На скамейке и правда сухо, и Вик, откинувшись к спинке, прикрывает глаза – забыть ненадолго про осколки, про слишком яркие фонари, про искусанный палец, который нет сил заживить (а еще хтонь называется!). Деревья, пусть и голые, ощущаются «домиком» – тут он и спрячется, словно не волк, а поросенок, построивший укрытие из веток и прутьев. Конечно, его сдует черный осенний ветер; но пока не сдул…
– Твои осколки какие-то неправильные, – замечает Лия. – Или, наоборот, самые правильные, даже не знаю. В общем, ты в них совсем не такой, как в жизни, и не такой, как в других зеркалах.
«А какой я в других зеркалах?» – вертится на языке у Вика. Видит ли она его чудищем с бездной в глазах, дымом в человеческом облике, тенью, замершей на пороге перерождения?..
Он не спрашивает, и Лия, не умеющая читать мысли, отвечает на совсем другой вопрос – или просто продолжает говорить:
– Ты в них… как будто уже новый. Яркий. Сбросивший старую, бледную шкуру. Как никогда хтоничный.
Значит, осколки показывают будущее? А город – он тоже был из будущего? Или это касается только его, носителя, хозяина рассыпавшегося прошлого? Но где это видано – чтобы в прошлом отражалось будущее?
А вдруг это и не будущее вовсе, вдруг все-таки прошлое – до которого теперь никогда не дотянуться?
«Но ты ведь знаешь, как проверить, да?»
– Выдерни, пожалуйста, один из них, – просит Вик, чувствуя затылком подкравшийся мрак.
Боится, что Лия начнет спорить, – но она, как всегда, само понимание.
– Какой?
– Какой тебе больше нравится.
Выбирает она придирчиво, словно не хочет нарушать композицию – хотя какая тут композиция, одно только название; тянет осколок – так медленно, что Вик раздраженно выдыхает:
– Резче! – И давит вой.
Кто же знал, что края у осколка могут быть зазубренными? Разве зеркала разбиваются вот так?..
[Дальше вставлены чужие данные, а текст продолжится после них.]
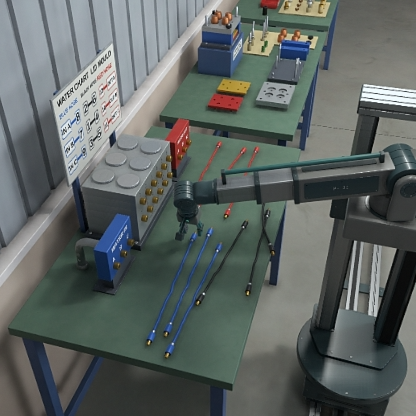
Осколок растворяется прямо у Вика на глазах – в которых, правда, пляшут черные точки. Но на помутнение это не списать – Лия тоже видит, Лия кивает: да, он исчез. И пожимает плечами, будто говоря: «Ты ведь не ждал, что они – воображаемые, призрачные, метафорические – станут реальными?»
«Значит, это действительно прошлое, – думает Вик. – Мир меняется – надо меняться с ним». И, поднявшись со скамейки, берет Лию за руку: идем, пора дальше гулять – и дальше вытаскивать осколки, тем более что это дается проще и проще, как ни противно признавать.
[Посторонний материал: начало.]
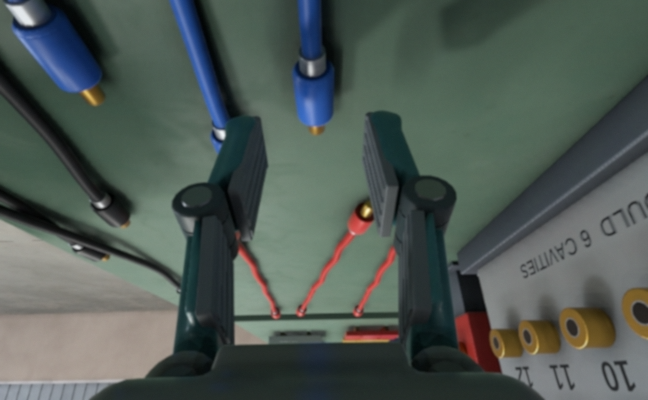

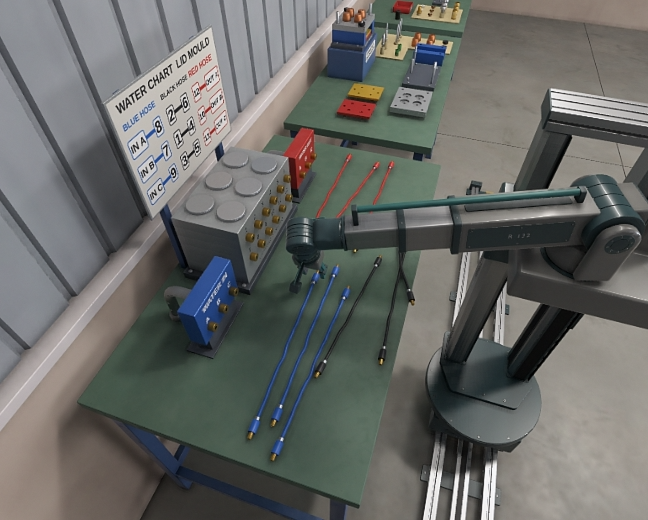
Можешь дрожать и бегать сколько влезет, но время вспять не повернешь, и потому с каждым шагом вперед будет легче.
Значит, следующий осколок Вик постарается вытащить как можно скорее.
Пока они гуляют по району, в просветах между домами то и дело мелькает очередной мост: пускай не приближаются к набережной, но будто все-таки по ней идут, постепенно удаляясь от центра. Мокрые листья не липнут к ботинкам – валяются кучей на газоне; как-то даже жалко их: никаких надежд на путешествие хотя бы в рамках города. Впрочем, не так уж приятно на чужих подошвах путешествовать, сам бы согласился, а?
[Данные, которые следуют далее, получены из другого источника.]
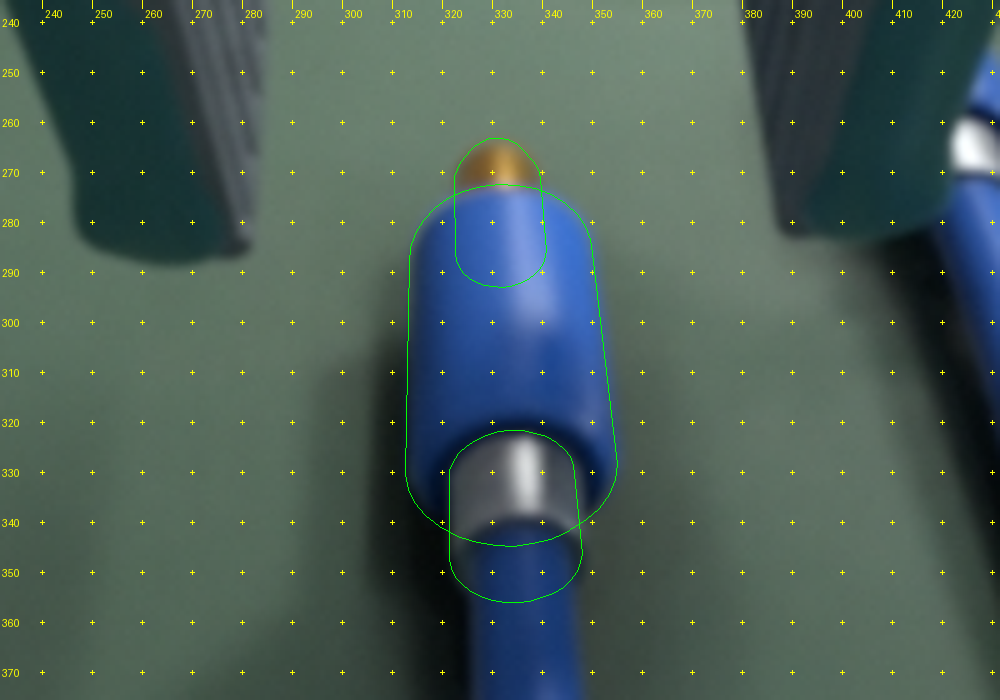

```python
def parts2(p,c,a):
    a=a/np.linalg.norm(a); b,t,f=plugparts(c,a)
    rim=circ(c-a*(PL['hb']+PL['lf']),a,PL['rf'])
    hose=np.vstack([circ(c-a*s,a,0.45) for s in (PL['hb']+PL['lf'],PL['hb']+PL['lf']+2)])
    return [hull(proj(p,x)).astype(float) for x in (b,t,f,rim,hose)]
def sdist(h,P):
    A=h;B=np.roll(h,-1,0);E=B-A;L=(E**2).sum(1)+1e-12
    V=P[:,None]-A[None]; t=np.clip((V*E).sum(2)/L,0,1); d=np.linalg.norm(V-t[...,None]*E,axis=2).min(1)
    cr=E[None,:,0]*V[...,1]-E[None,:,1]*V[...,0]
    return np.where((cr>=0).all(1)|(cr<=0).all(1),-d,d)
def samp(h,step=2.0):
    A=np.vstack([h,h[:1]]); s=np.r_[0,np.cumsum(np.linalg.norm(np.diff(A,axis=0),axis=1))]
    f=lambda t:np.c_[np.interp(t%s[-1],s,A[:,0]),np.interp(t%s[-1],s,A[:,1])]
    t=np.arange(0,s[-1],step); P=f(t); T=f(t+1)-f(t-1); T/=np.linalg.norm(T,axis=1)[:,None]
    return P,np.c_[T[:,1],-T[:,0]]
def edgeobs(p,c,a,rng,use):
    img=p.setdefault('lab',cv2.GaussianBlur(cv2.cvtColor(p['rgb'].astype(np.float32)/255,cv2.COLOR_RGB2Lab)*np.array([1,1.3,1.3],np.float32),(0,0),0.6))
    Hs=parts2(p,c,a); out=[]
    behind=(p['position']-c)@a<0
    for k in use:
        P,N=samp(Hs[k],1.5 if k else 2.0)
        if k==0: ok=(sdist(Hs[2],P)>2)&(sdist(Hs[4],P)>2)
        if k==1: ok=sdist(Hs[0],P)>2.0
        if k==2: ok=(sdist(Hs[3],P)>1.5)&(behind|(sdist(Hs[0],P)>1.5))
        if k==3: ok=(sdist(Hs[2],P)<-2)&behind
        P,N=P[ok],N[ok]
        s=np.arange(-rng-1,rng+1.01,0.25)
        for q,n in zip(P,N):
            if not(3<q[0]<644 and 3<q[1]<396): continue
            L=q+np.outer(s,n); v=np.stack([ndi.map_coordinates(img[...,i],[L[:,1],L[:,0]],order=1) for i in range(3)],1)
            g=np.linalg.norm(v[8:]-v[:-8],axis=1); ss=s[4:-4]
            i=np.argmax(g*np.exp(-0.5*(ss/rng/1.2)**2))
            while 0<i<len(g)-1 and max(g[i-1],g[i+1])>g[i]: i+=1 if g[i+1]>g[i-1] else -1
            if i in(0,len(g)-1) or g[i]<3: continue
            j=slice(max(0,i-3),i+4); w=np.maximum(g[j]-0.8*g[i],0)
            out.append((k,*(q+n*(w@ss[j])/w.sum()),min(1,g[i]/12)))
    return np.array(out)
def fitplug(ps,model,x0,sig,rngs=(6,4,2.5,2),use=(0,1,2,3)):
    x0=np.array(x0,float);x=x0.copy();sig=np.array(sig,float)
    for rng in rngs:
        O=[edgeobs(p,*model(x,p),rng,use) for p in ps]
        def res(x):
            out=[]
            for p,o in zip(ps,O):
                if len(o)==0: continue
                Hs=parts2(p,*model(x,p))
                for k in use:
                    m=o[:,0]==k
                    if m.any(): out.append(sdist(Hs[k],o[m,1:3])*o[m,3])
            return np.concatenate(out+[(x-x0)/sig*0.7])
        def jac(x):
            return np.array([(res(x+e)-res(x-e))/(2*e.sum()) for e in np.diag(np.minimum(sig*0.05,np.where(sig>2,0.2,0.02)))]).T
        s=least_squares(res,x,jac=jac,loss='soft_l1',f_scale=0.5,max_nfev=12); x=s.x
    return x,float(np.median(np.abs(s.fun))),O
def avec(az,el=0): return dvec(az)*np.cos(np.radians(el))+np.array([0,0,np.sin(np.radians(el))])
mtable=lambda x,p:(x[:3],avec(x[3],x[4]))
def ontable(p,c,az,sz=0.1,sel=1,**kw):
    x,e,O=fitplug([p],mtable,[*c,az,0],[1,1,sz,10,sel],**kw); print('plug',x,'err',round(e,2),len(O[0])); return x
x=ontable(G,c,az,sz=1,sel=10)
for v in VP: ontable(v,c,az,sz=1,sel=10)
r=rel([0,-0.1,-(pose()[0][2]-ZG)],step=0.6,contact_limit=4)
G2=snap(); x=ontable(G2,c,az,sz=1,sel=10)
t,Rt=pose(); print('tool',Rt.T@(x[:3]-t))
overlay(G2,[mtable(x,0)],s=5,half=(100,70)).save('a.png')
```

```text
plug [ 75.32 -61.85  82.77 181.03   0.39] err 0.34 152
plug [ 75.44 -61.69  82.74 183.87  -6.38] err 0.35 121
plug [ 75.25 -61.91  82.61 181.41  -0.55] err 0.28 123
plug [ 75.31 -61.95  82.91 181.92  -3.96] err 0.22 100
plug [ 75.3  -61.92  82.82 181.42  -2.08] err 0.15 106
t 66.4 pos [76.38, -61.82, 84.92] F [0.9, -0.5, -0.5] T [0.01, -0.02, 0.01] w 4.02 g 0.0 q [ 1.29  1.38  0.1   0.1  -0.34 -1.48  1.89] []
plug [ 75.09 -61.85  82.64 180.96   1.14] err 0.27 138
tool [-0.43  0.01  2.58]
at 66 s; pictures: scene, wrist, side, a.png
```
Пушистые фонари отгоняют густую темноту, и Вик решает им помочь: переборов отвращение, прикусывает кончик сигареты и щелкает зажигалкой. Теперь в руке у него – маленький огонек, а в груди, помимо осколков, – сухой дым. Мокрые джинсы, конечно, не высушит, уж скорее глотку раздерет хлеще недавнего воя, но разве не плевать?